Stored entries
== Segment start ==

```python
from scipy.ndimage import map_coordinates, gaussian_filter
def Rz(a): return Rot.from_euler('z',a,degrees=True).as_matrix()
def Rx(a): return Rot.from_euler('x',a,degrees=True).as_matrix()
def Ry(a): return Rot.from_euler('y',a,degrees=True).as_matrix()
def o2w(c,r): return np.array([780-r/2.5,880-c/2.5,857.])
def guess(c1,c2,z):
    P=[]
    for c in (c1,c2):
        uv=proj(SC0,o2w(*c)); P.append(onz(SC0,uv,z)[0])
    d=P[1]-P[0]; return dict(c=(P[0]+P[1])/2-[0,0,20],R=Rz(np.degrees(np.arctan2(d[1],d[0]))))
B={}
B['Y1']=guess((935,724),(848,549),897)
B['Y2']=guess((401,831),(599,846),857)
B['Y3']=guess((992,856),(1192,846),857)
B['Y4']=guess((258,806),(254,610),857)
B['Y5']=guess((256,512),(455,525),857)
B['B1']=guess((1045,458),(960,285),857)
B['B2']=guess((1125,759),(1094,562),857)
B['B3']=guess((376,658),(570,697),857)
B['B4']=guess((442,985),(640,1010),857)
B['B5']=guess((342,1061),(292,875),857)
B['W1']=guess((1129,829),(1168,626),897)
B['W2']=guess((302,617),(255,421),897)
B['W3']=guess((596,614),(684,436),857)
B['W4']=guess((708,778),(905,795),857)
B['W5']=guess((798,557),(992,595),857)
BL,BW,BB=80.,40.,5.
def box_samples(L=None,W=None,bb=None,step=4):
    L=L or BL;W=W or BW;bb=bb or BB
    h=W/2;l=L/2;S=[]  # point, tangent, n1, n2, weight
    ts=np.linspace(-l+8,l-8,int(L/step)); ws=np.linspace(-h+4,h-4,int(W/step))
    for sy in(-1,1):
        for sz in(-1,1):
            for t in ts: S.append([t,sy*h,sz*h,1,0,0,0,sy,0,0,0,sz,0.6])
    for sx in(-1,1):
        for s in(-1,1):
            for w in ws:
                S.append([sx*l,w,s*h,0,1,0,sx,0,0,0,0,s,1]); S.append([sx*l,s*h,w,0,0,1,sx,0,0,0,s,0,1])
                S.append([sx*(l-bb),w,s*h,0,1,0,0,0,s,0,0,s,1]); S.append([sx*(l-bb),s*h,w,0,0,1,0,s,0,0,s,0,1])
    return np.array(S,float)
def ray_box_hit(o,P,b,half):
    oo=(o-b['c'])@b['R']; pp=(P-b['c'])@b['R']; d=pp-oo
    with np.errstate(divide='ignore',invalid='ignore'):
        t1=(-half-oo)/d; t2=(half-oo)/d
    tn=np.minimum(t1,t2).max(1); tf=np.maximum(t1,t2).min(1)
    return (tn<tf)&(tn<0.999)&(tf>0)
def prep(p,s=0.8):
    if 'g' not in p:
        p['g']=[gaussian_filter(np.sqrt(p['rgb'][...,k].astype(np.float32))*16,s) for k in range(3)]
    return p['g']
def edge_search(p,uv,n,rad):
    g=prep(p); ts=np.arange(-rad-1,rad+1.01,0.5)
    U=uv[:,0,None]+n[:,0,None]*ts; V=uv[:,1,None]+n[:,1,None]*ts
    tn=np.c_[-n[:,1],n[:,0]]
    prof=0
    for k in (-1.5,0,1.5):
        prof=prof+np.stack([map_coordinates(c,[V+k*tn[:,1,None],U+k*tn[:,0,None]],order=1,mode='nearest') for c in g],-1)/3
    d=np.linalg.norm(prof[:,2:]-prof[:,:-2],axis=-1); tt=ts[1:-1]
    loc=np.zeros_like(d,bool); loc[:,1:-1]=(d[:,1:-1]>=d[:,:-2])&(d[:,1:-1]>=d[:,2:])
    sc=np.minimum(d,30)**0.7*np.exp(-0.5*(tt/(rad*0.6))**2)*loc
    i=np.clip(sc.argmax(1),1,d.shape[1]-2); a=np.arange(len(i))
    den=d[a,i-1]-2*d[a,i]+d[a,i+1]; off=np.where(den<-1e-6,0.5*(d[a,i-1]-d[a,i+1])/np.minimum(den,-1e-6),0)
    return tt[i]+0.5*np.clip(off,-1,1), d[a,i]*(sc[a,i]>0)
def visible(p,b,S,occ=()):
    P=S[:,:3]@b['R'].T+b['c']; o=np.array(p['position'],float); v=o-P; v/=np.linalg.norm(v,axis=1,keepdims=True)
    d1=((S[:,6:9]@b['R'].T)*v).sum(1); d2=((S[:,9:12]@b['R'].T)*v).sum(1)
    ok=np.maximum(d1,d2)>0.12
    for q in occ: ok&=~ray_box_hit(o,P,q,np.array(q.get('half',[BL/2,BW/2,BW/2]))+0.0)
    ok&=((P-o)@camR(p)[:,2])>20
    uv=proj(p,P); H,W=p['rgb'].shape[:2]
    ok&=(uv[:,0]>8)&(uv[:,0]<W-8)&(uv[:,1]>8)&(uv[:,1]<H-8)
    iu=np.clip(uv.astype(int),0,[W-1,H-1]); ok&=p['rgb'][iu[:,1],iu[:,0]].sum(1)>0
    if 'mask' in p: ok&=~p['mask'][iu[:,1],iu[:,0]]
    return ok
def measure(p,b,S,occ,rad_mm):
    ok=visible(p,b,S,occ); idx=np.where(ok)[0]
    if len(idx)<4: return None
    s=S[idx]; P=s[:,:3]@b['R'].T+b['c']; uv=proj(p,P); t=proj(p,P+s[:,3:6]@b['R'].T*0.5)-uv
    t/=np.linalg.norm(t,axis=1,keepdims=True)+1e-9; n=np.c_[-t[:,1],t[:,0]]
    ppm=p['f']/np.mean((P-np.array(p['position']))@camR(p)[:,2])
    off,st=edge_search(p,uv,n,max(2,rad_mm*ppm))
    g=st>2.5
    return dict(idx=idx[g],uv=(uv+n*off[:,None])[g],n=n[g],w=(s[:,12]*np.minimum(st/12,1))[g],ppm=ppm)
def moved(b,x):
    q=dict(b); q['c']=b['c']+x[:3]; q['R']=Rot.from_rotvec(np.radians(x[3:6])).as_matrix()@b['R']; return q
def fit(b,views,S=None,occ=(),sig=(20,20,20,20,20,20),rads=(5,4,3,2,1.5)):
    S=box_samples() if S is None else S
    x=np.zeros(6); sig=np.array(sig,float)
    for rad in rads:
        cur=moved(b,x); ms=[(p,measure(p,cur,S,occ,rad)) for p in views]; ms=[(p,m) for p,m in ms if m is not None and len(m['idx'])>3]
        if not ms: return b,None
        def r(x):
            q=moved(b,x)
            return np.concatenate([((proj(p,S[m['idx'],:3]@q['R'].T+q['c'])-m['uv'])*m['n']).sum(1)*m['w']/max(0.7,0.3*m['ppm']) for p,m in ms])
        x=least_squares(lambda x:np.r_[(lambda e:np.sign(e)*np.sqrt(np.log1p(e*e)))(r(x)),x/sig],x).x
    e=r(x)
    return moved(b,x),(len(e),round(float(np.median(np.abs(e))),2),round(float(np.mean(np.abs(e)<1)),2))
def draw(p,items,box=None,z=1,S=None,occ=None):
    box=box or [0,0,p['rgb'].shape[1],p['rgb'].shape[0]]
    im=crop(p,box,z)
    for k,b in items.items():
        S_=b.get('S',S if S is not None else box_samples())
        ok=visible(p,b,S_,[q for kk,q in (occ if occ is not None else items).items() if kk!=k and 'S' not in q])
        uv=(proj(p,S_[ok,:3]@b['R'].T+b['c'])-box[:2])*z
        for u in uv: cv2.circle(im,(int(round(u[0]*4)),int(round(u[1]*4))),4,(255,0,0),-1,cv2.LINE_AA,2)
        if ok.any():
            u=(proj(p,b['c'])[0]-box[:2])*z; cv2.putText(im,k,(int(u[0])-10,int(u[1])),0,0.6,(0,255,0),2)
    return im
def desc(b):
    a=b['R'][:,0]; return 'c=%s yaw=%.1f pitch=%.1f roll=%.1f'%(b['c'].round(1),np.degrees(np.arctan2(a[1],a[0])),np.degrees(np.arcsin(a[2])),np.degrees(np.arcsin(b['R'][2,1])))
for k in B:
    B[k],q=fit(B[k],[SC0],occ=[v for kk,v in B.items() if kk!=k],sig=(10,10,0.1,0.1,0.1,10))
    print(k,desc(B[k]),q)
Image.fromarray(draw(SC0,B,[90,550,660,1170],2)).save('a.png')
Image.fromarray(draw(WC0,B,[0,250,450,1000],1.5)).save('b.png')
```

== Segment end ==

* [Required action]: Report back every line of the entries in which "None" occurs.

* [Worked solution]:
def box_samples(L=None,W=None,bb=None,step=4):
    U=uv[:,0,None]+n[:,0,None]*ts; V=uv[:,1,None]+n[:,1,None]*ts
        prof=prof+np.stack([map_coordinates(c,[V+k*tn[:,1,None],U+k*tn[:,0,None]],order=1,mode='nearest') for c in g],-1)/3
    if len(idx)<4: return None
    return dict(idx=idx[g],uv=(uv+n*off[:,None])[g],n=n[g],w=(s[:,12]*np.minimum(st/12,1))[g],ppm=ppm)
def fit(b,views,S=None,occ=(),sig=(20,20,20,20,20,20),rads=(5,4,3,2,1.5)):
    S=box_samples() if S is None else S
        cur=moved(b,x); ms=[(p,measure(p,cur,S,occ,rad)) for p in views]; ms=[(p,m) for p,m in ms if m is not None and len(m['idx'])>3]
        if not ms: return b,None
def draw(p,items,box=None,z=1,S=None,occ=None):
        S_=b.get('S',S if S is not None else box_samples())
        ok=visible(p,b,S_,[q for kk,q in (occ if occ is not None else items).items() if kk!=k and 'S' not in q])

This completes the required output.